Имя писательницы на обложке книги — замаскированный ребус. А литературная судьба — преодоление условностей математики.
История рождения псевдонима, как и многое в жизни писательницы Ирины Грековой (1907–2002), окутана особой атмосферой, в ней переплетаются личные воспоминания, семейные связи и, конечно же, великая сила слова.
Отец писательницы Сергей Фёдорович Долгинцев был преподавателем математики. Он с ранних лет занимался с дочерью, так что ничего удивительного нет в выборе Елены Сергеевны будущей профессии. Она стала учёным, профессором, автором учебников по теории вероятностей, пособий по решению прикладных задач, книг по теории игр, напечатанных под именем Елены Вентцель. Её муж Дмитрий Александрович Вентцель тоже был учёным, членом Академии артиллерийских наук, генерал-майором, занимался разработками в области внешней и внутренней баллистики, проводил эксперименты со стрелковым оружием и ракетной техникой. Двое из детей писательницы Татьяна и Александр стали математиками и работали в МГУ, а младший Михаил — военным инженером.
Откуда взялось литературное имя «Ирина Грекова»? Путь к псевдониму начался задолго до того, как первые строки будущих романов и повестей легли на бумагу. Он уходил корнями в самое сердце семьи, где слово было не просто средством общения. Ирина Грекова, как мы знаем из её воспоминаний, была воспитана в атмосфере глубокого уважения к литературе, где каждое слово имело вес и оттенок. Её отец, человек редкого обаяния и любви к слову, учил своих детей чувствовать язык, видеть в нём бесконечные возможности.
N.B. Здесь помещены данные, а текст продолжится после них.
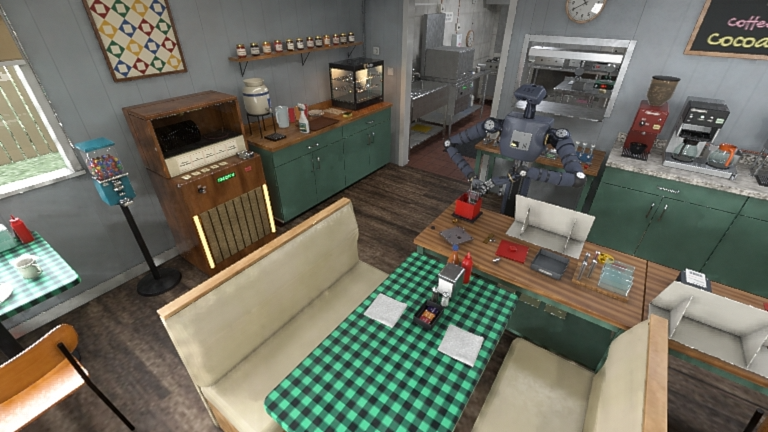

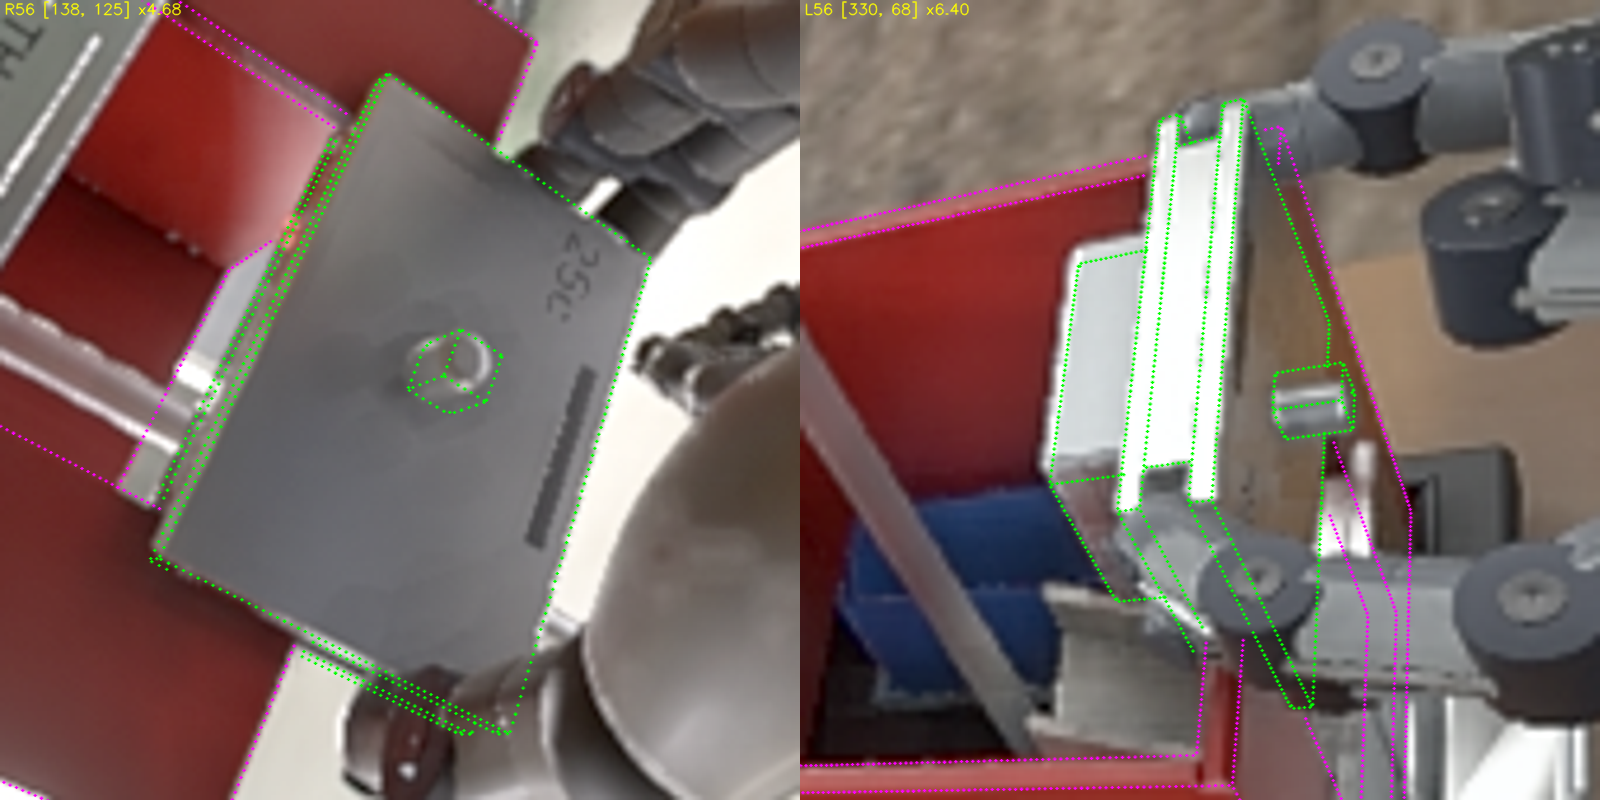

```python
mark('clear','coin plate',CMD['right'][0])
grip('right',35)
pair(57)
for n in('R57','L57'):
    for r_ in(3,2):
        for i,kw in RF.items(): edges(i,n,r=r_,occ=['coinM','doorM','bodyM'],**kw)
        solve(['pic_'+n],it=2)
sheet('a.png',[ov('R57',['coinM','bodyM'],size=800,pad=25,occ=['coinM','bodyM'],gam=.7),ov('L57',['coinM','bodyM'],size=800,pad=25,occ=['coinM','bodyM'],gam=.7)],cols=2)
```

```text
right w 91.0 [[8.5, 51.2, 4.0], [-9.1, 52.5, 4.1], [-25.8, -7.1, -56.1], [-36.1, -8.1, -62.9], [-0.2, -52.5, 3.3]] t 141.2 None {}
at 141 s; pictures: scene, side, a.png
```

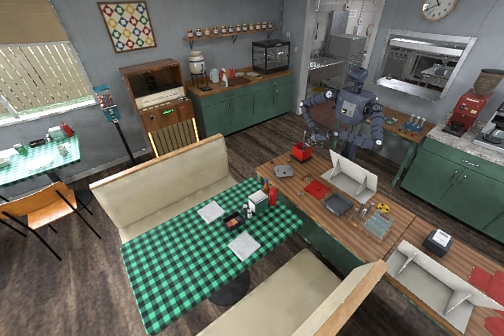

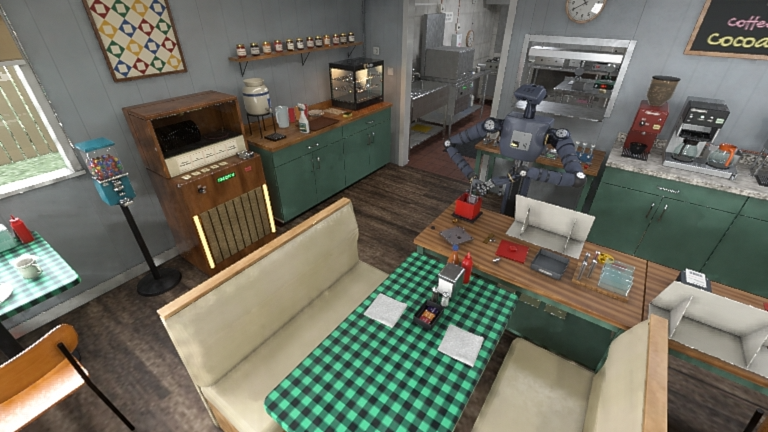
Имя «Грекова» вовсе не случайный выбор, в нём тонкий намёк на родственные связи, которые писательница бережно хранила. Отец Ирины имел родство с семьёй купцов Грековых, оставивших заметный след в истории, в том числе и в литературной среде. Возможно, именно эта близость с людьми, ценившими слово и культуру, и натолкнула будущую писательницу на выбор псевдонима. Он стал мостом между её личным мироощущением, сформированным на классических образцах, и памятью о предках, чьё влияние, пусть и косвенное, ощущалось в семейной атмосфере.
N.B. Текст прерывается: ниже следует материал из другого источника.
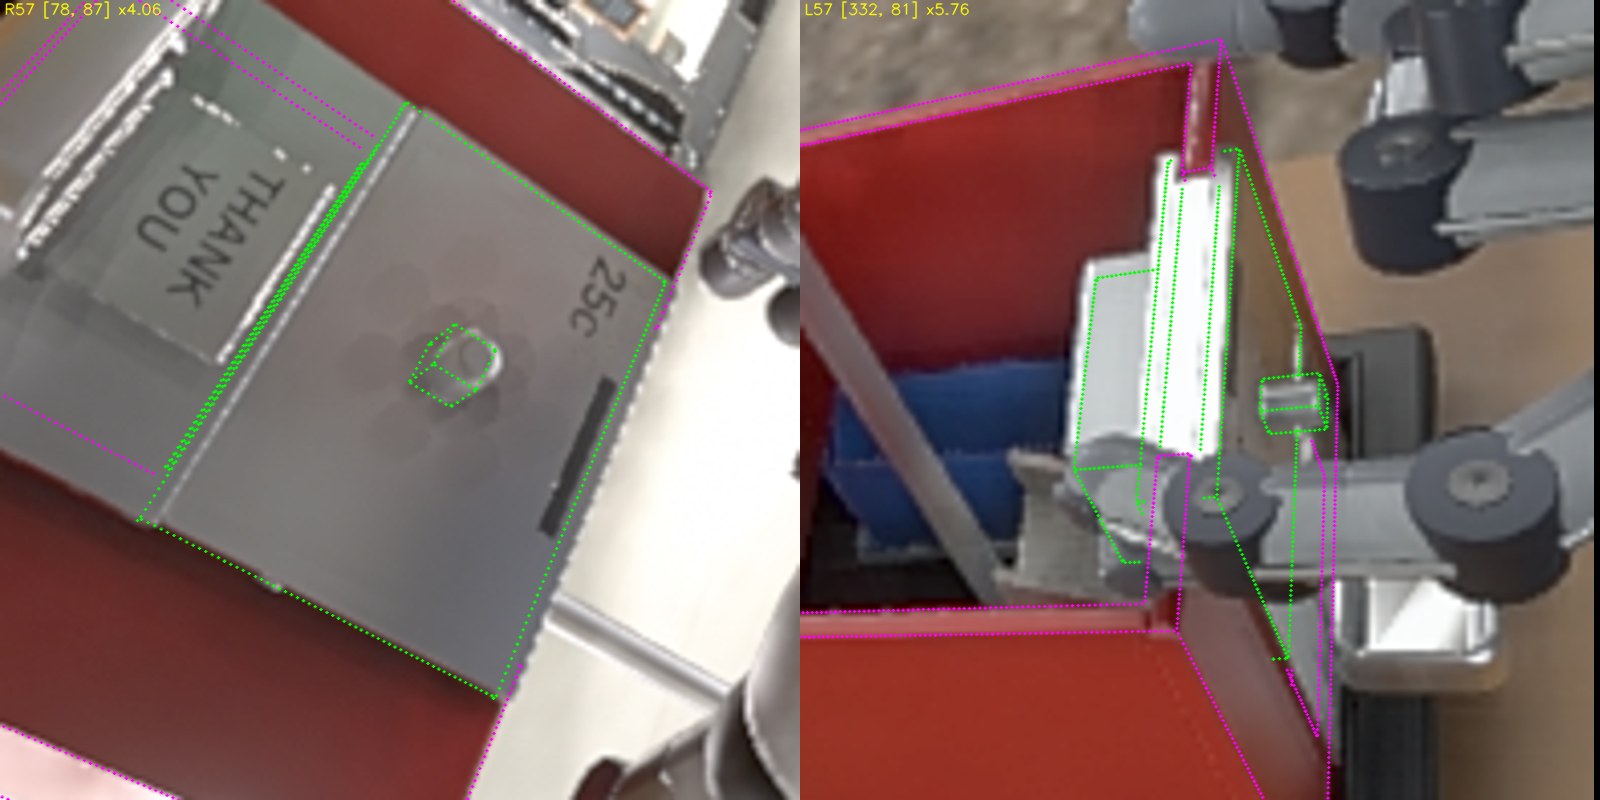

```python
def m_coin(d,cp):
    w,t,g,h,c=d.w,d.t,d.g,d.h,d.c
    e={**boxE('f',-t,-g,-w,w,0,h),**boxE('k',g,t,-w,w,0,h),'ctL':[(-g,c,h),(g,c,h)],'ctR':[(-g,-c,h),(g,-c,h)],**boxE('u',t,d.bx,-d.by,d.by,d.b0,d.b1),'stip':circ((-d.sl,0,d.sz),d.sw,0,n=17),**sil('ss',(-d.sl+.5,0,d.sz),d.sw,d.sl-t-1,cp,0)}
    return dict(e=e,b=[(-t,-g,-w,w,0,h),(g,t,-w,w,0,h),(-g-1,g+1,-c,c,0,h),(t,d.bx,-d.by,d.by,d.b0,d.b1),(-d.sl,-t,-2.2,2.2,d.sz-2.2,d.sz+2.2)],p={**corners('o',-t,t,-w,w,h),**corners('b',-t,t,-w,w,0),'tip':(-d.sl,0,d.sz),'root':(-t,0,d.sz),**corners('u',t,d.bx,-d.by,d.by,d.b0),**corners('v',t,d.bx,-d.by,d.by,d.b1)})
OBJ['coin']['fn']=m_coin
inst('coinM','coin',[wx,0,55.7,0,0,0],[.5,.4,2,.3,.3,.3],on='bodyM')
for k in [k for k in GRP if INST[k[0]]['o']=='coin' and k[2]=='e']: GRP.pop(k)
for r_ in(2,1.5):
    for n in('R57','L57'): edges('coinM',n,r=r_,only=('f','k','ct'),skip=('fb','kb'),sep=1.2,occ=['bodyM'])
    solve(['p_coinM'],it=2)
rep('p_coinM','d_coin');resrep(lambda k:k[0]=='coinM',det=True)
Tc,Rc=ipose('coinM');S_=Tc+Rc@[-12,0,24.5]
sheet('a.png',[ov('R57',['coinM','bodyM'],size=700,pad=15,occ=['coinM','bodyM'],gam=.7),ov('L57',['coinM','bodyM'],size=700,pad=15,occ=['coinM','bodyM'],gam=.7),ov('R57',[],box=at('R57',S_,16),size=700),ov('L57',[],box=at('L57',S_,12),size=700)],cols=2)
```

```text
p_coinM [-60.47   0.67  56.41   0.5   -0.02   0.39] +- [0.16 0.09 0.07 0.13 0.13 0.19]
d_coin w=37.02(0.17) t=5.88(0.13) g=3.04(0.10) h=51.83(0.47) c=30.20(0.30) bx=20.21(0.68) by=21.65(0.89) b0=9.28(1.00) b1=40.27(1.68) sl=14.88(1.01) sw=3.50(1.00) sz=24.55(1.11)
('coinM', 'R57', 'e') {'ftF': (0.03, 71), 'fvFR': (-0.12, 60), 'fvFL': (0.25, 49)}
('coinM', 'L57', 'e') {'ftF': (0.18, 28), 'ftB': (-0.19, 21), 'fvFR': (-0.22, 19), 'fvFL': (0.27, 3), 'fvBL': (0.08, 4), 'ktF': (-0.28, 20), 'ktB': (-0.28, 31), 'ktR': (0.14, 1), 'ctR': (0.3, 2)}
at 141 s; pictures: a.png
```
Если без имени прочесть фамилию, то разгадка псевдонима будет найдена. А если псевдоним прочитать иначе? Выходит, что «И.Грекова» содержит букву «игрек». В математике «игрек» обозначает неизвестную величину, которую надо вычислить. То есть выбор такого псевдонима не просто маскировка, а осмысленное решение. Он является отражением творческого пути и того самого «строительного материала» — слова, которое стало для Ирины Грековой смыслом жизни и путеводной звездой. Работая много лет в академии им. Н.Е. Жуковского, а затем в Московском институте инженеров транспорта, Елена Сергеевна Вентцель написала около семидесяти учебников и пособий. Они сочетают в себе глубину математических знаний с образцовым изложением материала и до сих пор остаются интересны и начинающим, и опытным специалистам. Математик Вентцель и писательница Грекова — одно лицо. По кругу своего общения она была представителем «технарей», но по душевному складу выходила «лириком».
Путь Ирины Грековой в большую литературу был неспешным, но закономерным, подобным медленному, но уверенному восхождению к вершине. После получения образования и начала трудовой деятельности, когда жизненный опыт обогатил внутренний мир, Ирина Грекова начала активно пробовать себя в литературном творчестве. Поначалу написанные рассказы и повести лежали «в столе» и читались узким кругом знакомых людей, но с начала 60-х годов и до конца 80-х годов стали понемногу печататься в разных издательствах. Читатели по достоинству оценили произведения «Вдовий пароход», «Хозяйка гостиницы», «Кафедра», «Дамский мастер». Эти книги, словно зеркала, отражали глубинные переживания и чаяния людей, делая их внутренний мир доступным и понятным.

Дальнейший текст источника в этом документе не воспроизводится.